Он отпрянул. Не думаю, что кто-то так орал на Франклина Эдисона с той поры, как он разбил свой трёхколёсный велосипед, врезавшись в качели. Впрочем, у меня ведь был двадцать второй калибр. Рык звучит куда энергичнее, если у тебя в руке марсианский пистолет.
— Не говори ерунды, Мэри. У меня со всеми споры из-за неоплаченного использования звукозаписывающего оборудования. Если бы я стал убивать всех, кто мне должен, Луна через неделю превратилась бы в город призраков.
— А как насчёт тебя, Данте? Он уволил тебя со съёмок «Смерть приходит в начале». С той поры тебе предлагали только роли в духе «кушать подано».
— Мэри! Понятия не имел, что ты так обо мне думаешь… это очень грубо и очень подло. Я был с Мод, мы наблюдали за звёздами, прямо там, у ограждения правого борта. Мы услышали выстрел — нас совершенно не в чём винить. Я любил Тада, ты же знаешь. Он присматривал за моими собаками, когда я был на съёмках.
Тут у меня появилась идея. Я вцепилась в неё когтями, прежде чем она успела удрать.
— У меня вопрос. Если я решу, что вы ответили честно, позволю идти на все четыре стороны. Кто из нас любил Таддеуса Иригарея? Полагаю, это скажет нам больше, чем ответ на вопрос «кто его ненавидел». — Это было в духе Максин Мортимер, от первого слога до последнего. — Я любила, безусловно, — ответила я первой. И это была правда. Он десять лет постоянно давал мне работу и позволял приносить на площадку кота. Чёрт, он восемь раз предлагал мне выйти за него. Когда его бросил Ласло Барк, он жил у меня в гостевой комнате месяц.
Никто другой не заговорил. Перси демонстративно рассматривал свои туфли. Мод и Данте с довольно-таки скучающим видом вместе курили у фортепиано. Наконец-то Мод затушила свою сигарету и сказала:
— Ну ладно, хорошо, — я любила его. Он не бросил меня после той маленькой поганой истории с «Оксблад». Чтоб ты знала, контракт на Мортимер должны были заключить со мной. Студия хотела меня. Но Тад хотел… Не знаю, наверное, он хотел блондинку. — Она поспешно продолжила, желая сгладить горькие ноты в голосе. — Но никаких обид! Ведь прошла уже целая вечность.
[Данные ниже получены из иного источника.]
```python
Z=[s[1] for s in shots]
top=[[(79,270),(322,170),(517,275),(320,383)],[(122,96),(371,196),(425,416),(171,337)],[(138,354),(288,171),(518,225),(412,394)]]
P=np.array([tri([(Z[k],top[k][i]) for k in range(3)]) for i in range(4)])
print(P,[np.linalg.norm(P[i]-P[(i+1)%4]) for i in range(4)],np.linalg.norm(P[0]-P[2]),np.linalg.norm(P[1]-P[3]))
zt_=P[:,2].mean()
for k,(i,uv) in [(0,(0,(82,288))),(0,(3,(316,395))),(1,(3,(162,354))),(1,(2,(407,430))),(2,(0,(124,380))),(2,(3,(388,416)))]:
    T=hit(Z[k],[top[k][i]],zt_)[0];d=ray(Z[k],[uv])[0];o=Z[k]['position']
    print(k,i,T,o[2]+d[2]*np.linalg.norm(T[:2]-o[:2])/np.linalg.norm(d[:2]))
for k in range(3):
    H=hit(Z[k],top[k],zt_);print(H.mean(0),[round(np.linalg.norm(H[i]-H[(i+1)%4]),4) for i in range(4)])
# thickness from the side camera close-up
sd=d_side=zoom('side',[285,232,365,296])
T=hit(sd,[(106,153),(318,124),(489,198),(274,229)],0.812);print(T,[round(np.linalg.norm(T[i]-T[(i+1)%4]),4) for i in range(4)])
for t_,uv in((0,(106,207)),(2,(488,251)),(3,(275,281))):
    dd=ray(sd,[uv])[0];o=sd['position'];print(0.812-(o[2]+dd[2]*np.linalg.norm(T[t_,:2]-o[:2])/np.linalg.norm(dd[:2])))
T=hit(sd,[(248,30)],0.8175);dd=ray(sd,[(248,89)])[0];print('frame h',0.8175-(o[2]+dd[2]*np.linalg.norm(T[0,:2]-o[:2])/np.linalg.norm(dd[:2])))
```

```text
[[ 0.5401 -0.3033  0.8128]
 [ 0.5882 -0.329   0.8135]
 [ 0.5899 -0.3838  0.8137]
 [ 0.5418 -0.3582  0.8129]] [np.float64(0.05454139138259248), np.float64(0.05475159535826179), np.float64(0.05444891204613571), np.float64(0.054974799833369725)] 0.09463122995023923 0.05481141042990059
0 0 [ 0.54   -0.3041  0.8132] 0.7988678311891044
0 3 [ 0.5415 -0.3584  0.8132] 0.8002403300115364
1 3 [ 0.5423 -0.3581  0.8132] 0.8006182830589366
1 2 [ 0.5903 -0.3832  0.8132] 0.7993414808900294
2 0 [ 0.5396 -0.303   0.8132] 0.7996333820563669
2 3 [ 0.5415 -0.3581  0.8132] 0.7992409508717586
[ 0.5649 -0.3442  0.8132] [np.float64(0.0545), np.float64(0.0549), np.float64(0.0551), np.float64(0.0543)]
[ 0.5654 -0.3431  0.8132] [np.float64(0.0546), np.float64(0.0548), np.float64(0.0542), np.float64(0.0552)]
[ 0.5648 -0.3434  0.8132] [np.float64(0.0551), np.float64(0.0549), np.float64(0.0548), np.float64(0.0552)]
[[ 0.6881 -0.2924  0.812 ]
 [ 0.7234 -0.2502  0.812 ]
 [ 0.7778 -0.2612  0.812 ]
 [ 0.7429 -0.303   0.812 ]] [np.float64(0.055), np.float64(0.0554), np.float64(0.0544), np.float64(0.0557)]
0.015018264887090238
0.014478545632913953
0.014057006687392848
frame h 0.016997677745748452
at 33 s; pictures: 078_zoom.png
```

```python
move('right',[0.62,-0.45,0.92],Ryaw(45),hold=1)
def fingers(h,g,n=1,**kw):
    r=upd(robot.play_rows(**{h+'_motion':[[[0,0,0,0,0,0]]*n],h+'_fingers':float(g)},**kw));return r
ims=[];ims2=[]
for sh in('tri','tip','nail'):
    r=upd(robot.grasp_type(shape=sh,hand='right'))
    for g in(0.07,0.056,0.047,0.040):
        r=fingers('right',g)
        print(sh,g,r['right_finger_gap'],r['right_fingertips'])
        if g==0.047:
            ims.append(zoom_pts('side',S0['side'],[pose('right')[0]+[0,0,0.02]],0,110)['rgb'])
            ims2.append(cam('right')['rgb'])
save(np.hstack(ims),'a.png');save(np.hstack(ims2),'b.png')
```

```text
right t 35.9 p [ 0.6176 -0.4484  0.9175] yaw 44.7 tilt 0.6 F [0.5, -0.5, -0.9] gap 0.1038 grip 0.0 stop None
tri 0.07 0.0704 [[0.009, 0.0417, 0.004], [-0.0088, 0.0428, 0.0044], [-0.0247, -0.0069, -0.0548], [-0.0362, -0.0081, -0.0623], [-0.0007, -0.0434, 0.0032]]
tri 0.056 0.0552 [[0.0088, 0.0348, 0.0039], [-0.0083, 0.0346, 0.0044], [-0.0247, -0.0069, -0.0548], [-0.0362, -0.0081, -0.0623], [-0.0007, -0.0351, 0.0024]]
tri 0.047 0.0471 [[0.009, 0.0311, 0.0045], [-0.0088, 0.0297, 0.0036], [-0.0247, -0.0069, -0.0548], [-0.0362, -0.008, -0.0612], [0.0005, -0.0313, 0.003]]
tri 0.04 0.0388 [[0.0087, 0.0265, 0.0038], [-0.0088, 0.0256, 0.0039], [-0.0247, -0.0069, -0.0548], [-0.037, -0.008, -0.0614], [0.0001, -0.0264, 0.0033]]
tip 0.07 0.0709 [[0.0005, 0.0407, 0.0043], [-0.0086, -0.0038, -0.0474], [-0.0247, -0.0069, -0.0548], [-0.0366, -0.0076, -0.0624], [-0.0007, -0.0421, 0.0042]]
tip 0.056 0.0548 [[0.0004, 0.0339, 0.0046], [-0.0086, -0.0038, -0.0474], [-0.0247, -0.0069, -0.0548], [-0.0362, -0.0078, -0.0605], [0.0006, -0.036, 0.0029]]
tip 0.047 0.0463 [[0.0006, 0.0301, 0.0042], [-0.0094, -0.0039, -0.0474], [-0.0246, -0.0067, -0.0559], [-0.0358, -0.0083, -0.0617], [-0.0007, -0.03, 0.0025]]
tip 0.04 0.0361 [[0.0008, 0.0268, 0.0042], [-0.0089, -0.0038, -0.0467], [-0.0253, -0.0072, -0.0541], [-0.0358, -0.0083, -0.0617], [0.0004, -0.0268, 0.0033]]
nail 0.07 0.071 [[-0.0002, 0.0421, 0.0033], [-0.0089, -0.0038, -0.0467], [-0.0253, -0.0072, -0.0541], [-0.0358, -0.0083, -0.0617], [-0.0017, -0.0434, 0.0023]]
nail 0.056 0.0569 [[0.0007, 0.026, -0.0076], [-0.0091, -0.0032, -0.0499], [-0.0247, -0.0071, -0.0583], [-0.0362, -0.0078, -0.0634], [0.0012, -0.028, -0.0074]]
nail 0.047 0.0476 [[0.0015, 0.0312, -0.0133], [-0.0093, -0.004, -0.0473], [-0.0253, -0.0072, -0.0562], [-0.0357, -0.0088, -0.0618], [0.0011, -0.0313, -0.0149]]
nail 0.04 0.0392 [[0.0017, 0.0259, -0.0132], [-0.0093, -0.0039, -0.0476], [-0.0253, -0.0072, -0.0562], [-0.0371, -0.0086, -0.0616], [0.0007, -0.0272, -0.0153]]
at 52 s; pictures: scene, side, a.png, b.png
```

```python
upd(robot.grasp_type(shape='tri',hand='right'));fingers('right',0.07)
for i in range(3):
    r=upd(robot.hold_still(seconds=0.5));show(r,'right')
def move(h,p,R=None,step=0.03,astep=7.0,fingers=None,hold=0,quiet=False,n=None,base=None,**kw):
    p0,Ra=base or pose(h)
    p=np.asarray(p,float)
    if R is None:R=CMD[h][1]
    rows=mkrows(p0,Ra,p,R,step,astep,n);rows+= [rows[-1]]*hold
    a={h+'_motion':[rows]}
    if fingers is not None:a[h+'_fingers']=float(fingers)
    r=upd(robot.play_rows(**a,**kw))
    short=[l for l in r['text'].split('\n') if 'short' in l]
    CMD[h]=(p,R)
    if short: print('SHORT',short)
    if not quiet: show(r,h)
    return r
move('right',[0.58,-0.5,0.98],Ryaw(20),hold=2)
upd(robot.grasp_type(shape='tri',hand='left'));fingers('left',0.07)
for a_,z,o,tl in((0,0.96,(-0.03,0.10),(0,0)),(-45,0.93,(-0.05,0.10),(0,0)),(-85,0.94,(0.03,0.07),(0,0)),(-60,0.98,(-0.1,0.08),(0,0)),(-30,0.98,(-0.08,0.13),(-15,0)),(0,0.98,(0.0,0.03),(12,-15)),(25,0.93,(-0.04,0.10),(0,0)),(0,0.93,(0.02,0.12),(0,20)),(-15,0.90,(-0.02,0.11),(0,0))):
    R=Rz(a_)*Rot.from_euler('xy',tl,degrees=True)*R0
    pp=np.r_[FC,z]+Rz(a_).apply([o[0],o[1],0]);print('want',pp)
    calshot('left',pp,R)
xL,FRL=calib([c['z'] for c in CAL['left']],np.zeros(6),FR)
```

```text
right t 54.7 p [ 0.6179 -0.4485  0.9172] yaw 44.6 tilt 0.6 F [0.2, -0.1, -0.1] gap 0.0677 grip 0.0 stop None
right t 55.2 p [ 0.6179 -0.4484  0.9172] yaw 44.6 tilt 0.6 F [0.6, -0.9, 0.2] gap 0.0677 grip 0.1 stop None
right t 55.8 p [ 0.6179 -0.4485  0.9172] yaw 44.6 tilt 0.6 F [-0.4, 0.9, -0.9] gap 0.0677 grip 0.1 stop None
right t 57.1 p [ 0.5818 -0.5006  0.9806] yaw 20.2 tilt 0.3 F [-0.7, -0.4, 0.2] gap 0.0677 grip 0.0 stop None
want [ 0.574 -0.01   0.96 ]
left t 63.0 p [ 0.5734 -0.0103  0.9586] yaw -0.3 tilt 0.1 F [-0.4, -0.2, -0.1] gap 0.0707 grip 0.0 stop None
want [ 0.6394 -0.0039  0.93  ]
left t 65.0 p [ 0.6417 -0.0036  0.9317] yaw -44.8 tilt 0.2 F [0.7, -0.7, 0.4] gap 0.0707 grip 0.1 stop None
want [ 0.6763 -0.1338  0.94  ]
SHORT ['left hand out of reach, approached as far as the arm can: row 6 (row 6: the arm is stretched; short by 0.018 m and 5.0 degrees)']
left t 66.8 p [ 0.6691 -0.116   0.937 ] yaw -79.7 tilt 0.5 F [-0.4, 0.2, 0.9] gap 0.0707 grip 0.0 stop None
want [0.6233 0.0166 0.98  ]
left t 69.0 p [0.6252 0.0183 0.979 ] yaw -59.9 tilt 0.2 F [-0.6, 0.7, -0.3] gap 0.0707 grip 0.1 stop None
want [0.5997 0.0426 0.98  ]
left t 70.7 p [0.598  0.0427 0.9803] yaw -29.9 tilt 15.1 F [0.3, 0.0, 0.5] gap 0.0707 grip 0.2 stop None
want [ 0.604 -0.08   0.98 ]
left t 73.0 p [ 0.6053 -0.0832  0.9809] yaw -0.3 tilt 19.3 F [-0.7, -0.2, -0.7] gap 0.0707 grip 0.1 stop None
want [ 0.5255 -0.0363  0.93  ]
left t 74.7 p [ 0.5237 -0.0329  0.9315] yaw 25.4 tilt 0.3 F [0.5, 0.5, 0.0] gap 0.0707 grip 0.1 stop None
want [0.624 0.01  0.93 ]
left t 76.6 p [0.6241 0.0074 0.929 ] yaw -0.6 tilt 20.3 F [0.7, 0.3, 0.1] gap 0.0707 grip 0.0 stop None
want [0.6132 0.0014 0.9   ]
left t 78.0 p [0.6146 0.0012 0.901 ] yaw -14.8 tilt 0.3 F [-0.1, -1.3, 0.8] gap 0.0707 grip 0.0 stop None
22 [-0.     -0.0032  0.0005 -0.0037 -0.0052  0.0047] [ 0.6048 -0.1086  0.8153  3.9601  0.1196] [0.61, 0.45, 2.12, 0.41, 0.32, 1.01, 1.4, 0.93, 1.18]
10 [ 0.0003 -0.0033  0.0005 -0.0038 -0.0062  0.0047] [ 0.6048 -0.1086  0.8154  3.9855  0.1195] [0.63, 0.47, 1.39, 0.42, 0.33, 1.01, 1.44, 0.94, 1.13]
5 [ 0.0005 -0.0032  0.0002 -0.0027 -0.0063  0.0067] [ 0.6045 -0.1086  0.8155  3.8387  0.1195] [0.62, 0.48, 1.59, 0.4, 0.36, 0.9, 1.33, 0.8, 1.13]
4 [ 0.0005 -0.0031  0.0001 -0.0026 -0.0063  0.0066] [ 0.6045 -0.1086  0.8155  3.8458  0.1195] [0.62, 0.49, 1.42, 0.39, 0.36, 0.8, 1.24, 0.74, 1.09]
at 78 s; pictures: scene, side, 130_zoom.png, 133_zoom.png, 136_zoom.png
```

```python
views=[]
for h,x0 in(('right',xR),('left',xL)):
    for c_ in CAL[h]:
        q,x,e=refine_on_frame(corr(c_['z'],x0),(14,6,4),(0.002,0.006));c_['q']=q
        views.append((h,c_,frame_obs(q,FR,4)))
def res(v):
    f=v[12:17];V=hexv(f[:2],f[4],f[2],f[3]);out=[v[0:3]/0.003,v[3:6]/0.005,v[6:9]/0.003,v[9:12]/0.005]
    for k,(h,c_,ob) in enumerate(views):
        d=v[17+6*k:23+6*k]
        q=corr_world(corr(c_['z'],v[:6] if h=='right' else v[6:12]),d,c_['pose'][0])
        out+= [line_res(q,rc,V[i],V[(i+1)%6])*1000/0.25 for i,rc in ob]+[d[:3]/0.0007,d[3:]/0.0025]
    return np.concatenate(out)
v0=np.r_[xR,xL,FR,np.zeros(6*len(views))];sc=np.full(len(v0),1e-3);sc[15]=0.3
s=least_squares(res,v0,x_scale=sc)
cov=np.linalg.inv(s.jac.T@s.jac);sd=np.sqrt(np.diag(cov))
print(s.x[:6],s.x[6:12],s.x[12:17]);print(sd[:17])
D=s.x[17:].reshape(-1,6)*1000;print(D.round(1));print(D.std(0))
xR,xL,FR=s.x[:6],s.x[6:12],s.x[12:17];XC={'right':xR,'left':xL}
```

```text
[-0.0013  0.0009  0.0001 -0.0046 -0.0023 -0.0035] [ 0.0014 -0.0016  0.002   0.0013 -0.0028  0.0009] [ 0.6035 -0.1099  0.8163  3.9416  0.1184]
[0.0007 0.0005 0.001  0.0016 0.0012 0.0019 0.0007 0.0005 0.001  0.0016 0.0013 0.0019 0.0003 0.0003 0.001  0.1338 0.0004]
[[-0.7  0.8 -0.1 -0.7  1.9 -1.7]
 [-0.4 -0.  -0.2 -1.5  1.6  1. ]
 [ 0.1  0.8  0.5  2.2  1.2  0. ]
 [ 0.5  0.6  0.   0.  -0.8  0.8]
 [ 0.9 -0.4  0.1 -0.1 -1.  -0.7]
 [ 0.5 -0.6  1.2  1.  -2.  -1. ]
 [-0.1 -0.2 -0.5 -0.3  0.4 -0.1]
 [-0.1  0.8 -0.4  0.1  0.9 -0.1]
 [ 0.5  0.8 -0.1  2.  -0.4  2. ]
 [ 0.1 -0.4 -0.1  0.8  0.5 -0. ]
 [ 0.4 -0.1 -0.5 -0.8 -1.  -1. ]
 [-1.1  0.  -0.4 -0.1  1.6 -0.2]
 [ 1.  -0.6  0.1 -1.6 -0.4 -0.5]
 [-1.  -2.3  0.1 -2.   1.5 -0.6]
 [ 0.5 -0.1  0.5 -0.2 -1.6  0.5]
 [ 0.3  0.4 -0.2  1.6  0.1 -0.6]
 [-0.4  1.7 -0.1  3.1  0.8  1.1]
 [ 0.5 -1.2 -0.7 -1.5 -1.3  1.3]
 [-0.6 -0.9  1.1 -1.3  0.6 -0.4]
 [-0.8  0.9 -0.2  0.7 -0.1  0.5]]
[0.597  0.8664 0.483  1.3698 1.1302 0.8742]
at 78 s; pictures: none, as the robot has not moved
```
Рот Фредди пытался зажить отдельной жизнью. Он дёргался; он гримасничал. Он хотел сказать что-то, по поводу чего мозг предпочитал помалкивать. Фредди был пьян в стельку, качался из стороны в сторону, как будто величественный, огромный бальный зал был слишком мал для этого грубого, ужасного, слоноподобного мужчины.
— А как насчёт тебя, Пенни? — прошипел Фредди. Пенелопа Эдисон выглядела так, словно должна была вот-вот разойтись по швам. Она всё тёрла и тёрла свои руки, как будто боялась замёрзнуть до смерти. Она уставилась на своего мужа — до чего ужасный был взгляд, полный мольбы и отчаяния. Беспомощные слёзы покатились по её щекам, и казалось, что они не остановятся. — Пенни? Язык проглотила? Кого ты любишь, Пен? Меня? Перси? А может, Элджернона? Или вот этот унылый мешок дерьма? — И он указал на труп Таддеуса Иригарея.
— Умоляю, Фредди, — прошептала она. Я в жизни не видела человека несчастней, чем плачущая Пенелопа Эдисон.
— Умоляешь — о чём? Я ничего не делал. Но если кто-то задал вопрос, то вежливость требует ответа. А вежливым быть важно, не так ли? Стоит мне хоть разочек перепутать пинты с квартами — всё, конец света; но ты можешь просто стоять себе и трястись, не отвечая на грёбаный вопрос?